Complete all 24 and Sir Lancelot collects the Holy Grail. The screens are traditional platform-fare, though staircases ('up' only) transport the little knight from level to level and he can fall any distance.

So what's special about Sir Lancelot - well, Melbourne House have managed to pack everything into 16K... now that's pretty amazing. Sir Lancelot himself is a far better graphics character than Willy, detailed and very endearing.

The sound is also very reasonable with a nice little bleep when an object is picked up. The game is packaged very well and there is a superbly drawn title screen with music at the start.
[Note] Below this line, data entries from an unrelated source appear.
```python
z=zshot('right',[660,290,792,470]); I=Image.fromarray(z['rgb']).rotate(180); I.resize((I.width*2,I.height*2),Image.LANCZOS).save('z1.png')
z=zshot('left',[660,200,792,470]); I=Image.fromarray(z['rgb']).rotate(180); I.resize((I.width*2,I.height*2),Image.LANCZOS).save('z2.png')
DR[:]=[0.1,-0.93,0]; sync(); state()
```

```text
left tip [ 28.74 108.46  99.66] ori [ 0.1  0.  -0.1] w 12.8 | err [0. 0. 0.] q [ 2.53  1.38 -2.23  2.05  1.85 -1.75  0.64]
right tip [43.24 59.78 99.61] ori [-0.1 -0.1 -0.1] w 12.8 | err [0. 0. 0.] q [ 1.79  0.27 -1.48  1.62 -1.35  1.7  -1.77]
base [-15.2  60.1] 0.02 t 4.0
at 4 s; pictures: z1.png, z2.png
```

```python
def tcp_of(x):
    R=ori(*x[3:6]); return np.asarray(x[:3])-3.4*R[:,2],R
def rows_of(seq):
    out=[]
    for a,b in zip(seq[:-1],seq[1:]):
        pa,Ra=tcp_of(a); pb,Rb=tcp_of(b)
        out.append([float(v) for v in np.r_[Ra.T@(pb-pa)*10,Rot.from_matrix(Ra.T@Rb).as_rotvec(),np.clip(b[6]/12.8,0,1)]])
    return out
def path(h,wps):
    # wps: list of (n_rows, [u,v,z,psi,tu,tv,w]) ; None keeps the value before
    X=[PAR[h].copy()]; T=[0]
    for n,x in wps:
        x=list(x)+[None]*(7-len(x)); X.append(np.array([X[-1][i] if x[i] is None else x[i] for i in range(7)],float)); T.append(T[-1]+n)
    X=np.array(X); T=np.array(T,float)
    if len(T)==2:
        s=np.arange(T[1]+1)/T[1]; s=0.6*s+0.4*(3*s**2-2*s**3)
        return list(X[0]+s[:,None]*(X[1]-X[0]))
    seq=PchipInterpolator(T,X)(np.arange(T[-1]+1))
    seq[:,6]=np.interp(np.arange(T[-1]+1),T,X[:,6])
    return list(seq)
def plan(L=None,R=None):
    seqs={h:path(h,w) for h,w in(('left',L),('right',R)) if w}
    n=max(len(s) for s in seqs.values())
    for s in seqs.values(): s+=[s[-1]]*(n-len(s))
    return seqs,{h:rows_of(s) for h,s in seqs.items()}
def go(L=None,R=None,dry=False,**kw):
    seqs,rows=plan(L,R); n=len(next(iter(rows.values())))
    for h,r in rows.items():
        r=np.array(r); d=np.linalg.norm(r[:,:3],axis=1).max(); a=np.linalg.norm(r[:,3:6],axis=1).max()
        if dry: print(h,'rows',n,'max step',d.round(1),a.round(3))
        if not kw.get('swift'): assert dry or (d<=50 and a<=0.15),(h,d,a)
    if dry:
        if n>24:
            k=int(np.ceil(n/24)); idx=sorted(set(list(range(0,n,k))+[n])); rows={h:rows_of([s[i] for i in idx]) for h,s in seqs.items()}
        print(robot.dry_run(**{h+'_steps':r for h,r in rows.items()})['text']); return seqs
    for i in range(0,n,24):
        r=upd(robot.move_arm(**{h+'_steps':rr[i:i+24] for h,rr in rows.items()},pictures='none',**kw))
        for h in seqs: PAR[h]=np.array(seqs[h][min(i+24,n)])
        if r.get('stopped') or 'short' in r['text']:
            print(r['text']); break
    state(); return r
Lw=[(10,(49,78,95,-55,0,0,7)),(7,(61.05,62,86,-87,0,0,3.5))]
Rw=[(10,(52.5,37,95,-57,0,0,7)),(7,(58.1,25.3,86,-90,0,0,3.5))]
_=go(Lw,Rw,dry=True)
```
Sir Lancelot is not an immediately easy game to play. On the first screen it can take some time to figure out the best route to the objects to be collected. The Pacman at the top moves pretty quickly and will gobble you up many a time before you get the knack of evading him.

Other screens introduce military opponents: they look a bit like Lance but they're definitely not good guys. They patrol the bottom of the screen and make it tricky to get up to the objects.

Sir Lancelot is very impressive, given that it's only in 16K. For those owners with only that much memory it's a great buy. The many more with 48K will want to think twice about buying something that's good, but not as good as Jet Set Willy.

An impressive and enjoyable arcade-adventure, especially when you consider it's been squeezed into 16K.

Although there didn't seem to be anything stunningly original about the game it had some nice touches and was difficult enough to keep me at it for quite some time.


As a 16K game it's not bad at all; fitting in 24 rooms is quite a feat of programming, but has unfortunately necessitated a drop in the standards of graphics that Spectrum owners now take for granted. The characters move very quickly, but are flickery and not particularly detailed. If you've got 48K, don't bother with this but for unexpanded machines it's certainly he best game around.


It was inevitable that eventually someone had to squeeze Jet Set Willy into 16K. Sir Lancelot is a fairly good implementation with a reasonable 24 rooms and some fairly tricky obstacles. There's nothing too difficult though as you've got to play against the clock and so, unlike JSW, you don't have time to think about a strategy.


Lasting Interest7/10
Transcript by Chris Bourne

Sinclair Programs Issue 26, December 1984   page(s) 17

PRICE: £5.95

In the excitement of software launches for Christmas it is easy to overlook the fact that, these days, 16K Spectrum owners are suffering just as much as ZX-81 owners from scarcity of new software. Melbourne House have taken this into account with their new launch, Sir Lancelot, which will run on the 16K Spectrum.

It is a complicated arcade-style adventure in which the aim is for your character, Sir Lancelot, to avoid the moving nasties on the screen and, by moving left and right and jumping, collect the objects. To confuse matters even more, there is a time limit of 999 time units, and these slip away extremely quickly.

The game calls for strategy and timing. Each screen will take some time to complete as, with the time limit ticking away rapidly, it is not necessary only to be able to collect the objects, but to be able to collect them as quickly as possible.

There are many screens, of which the first two are likely to keep you occupied for some time.

The graphics are smooth and flicker-free, the game is fast moving and a number of fun details, such as the extra-life Sir Lancelot's which march up and down the screen, make this an excellent game, which will probably be enjoyed by 48K and 16K owners.

Sir Lancelot is produced for the 16K Spectrum by Melbourne House, Church Yard, Tring, Hertfordshire.